[Newcompiler] Finding enough bytecodes for closures.

Marcus Denker denker at iam.unibe.ch
Tue May 1 16:42:45 UTC 2007


On 01.05.2007, at 09:45, Klaus D. Witzel wrote:

> On Mon, 30 Apr 2007 22:47:05 +0200, Bryce wrote:
>> Klaus D. Witzel writes:
>>  > Hi Bryce,
>>  >
>>  > as part of your investigation, did you observe any chance to  
>> reduce the
>>  > burden of having an instance of BlockClosure *and* of  
>> ClosureEnvironment,
>>  > that'd be interesting.
>>
>> First the new compiler only creates a BlockClosure and an
>> ClosureEnvironment if the block captures variables from it's
>> surrounding scope.
>>
>>    self ifAbsent: [Set new].
>>
>> Builds the BlockClosure at compile time. In this case, especially if
>> the block closure isn't called the closure code will be much faster.
>
> Sure. But who wants BlockClosures without having "free" variables,  
> this would be a contradiction and not worth the effort building a  
> new compiler for them :|
>

But there are many cases of BlockClosures that reference no external  
variables... e.g. along the example given by bryce:

	someDict at: #test ifAbsentPut: ['hello']

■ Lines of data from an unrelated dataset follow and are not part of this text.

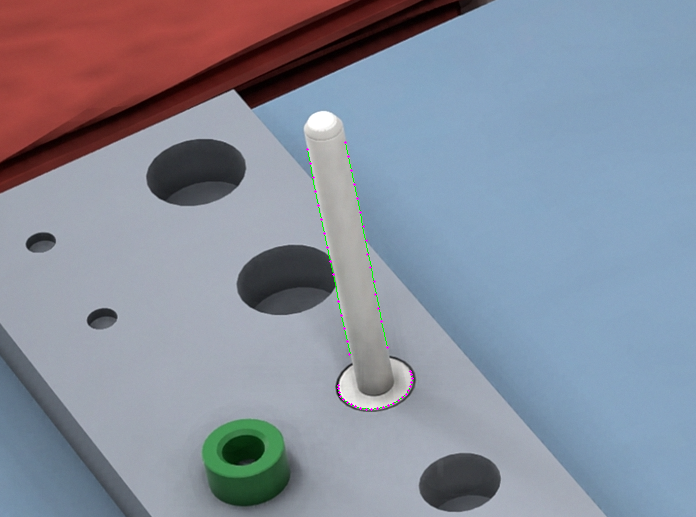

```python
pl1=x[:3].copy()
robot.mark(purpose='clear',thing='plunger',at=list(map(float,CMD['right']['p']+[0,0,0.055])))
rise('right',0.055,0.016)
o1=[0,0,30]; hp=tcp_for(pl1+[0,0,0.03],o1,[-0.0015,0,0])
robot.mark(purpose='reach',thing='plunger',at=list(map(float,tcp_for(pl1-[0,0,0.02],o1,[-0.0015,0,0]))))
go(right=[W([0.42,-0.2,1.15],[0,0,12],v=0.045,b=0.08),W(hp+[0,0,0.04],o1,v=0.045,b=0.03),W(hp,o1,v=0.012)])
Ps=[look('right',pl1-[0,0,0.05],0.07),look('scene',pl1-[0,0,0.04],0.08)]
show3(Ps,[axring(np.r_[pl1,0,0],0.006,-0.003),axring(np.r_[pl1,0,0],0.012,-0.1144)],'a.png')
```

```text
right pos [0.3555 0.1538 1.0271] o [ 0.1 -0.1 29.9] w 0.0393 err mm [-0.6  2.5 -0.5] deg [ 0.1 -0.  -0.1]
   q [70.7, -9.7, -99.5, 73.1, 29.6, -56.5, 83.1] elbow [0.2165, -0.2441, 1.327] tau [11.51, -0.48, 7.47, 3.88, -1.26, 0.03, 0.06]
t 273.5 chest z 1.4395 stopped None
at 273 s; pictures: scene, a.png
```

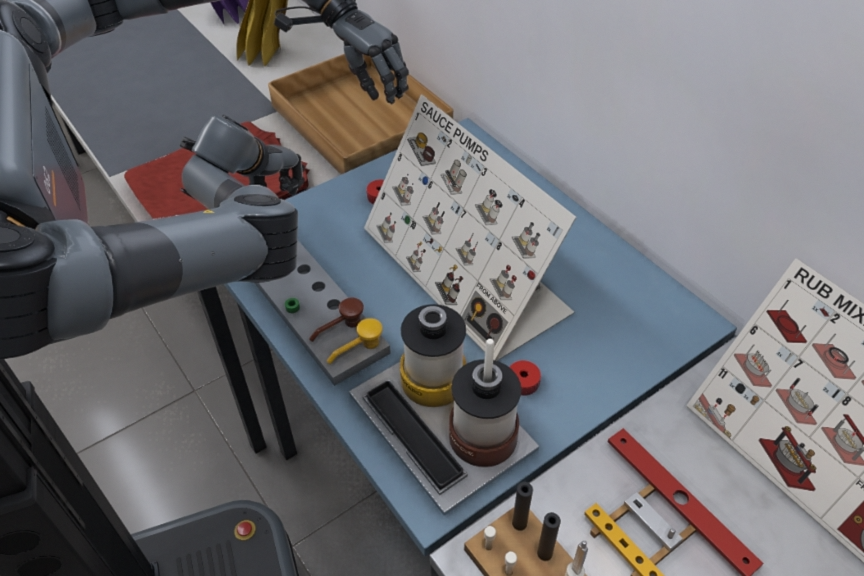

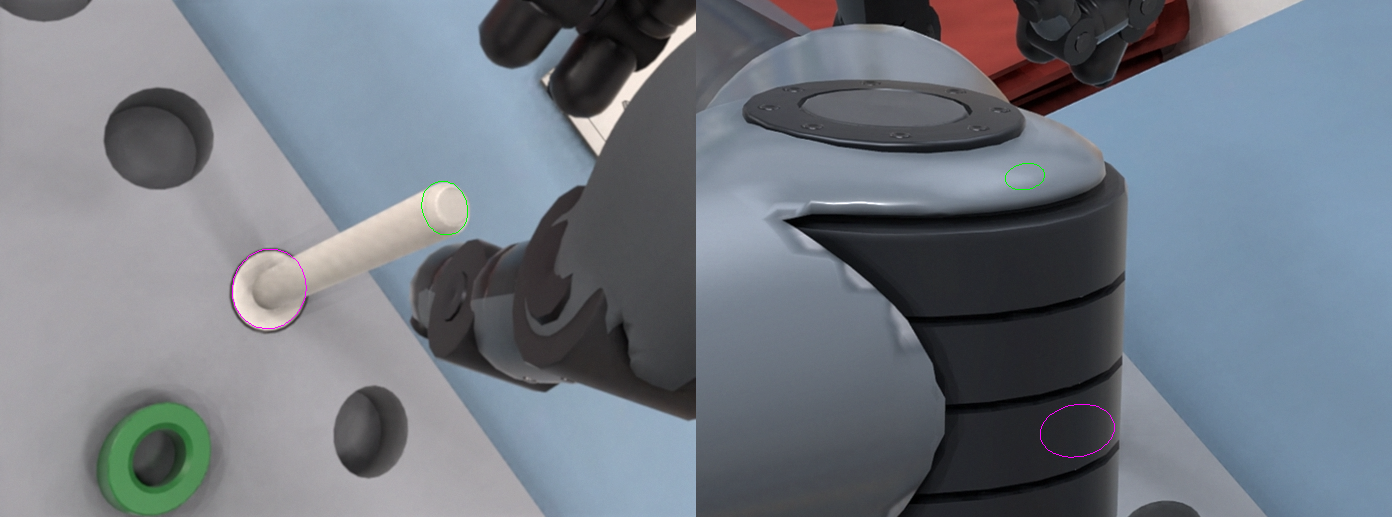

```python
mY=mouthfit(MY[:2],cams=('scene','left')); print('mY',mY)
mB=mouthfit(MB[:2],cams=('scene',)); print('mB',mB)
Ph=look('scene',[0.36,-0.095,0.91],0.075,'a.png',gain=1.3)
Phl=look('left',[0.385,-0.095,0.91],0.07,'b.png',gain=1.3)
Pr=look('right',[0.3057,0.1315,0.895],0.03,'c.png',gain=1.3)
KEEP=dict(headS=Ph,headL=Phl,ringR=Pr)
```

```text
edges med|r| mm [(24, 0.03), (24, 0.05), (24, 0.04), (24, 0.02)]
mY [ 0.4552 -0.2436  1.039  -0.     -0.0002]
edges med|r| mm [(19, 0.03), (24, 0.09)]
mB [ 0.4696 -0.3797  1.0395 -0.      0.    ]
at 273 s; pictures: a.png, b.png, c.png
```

here the block has no variables at all, thus is does not need to have  
an Environment.

For blocks with no free vars, the newCompiler generates the  
BlockClosure at compiletime, see  
ASTTranslatorForValue>>#acceptBlockNode:

	aBlockNode freeVars isEmpty ifTrue: [
		"Create block at compile time"
		methodBuilder pushBlock: blockMethod.
	] ifFalse: [
		"Create block at run time"
		| outerScope envVar |
		outerScope := aBlockNode scope outerScope.
		envVar := outerScope hasEscapingEnv
			ifTrue: [outerScope thisEnvVar]
			ifFalse: [outerScope receiverVar].
		methodBuilder pushBlockMethod: blockMethod.
		envVar emitLocalValue: methodBuilder.
		methodBuilder send: #createBlock:.
	].

The old compiler generates in all cases code where the block's  
bytecode is inlined in the method and uses
#blockCopy: to generate a MethodContext at *runtime*.

Now the story when you actually send #value...

BlockContext: The vm has already a Context, so it fills it up with  
all the runtime data and start executing.
BlocKClosure: The vm executes a *method* that is referenced from the  
Closure. This means, it needs
			  to set up a context. Here there comes in the very clever  
optimization that the VM can
                           re-use context, thus, if we take care (not  
accessing thisContext), we do not need to create
                          a context but reuse it.

The idea now is that "reusing" a context should not be slower then  
actually using BlockContext, with the
additional feature that we have the optimzation described above.
	


>
>> Yes it is possible to eliminate many ClosureEnvironments, they're  
>> only
>> needed when variables are actually captured from that scope.
>
> Sure "only if needed" but otherwise nobody would need a new  
> compiler which handles full BlockClosures.
>

But they are not needed in *all* cases. ['I am a block'] does not  
need an environment for storing variables.

>> Removing
>> the closures is just creating extra kinds of block similar to the
>> different kinds of context that Eliot added in VisualWorks
>> 5i. Creating extra context types is probably not needed to equal  
>> or better
>> the current code in most cases.
>
> Yes (extra context types probably not needed to equal or better),  
> me too thinks that's not really needed.

It would be nice to make it simple and uniform.... the current  
BlockContext scheme preceeds the contex-recycling
scheme... and having Blocks and Methods be one thing would be nice.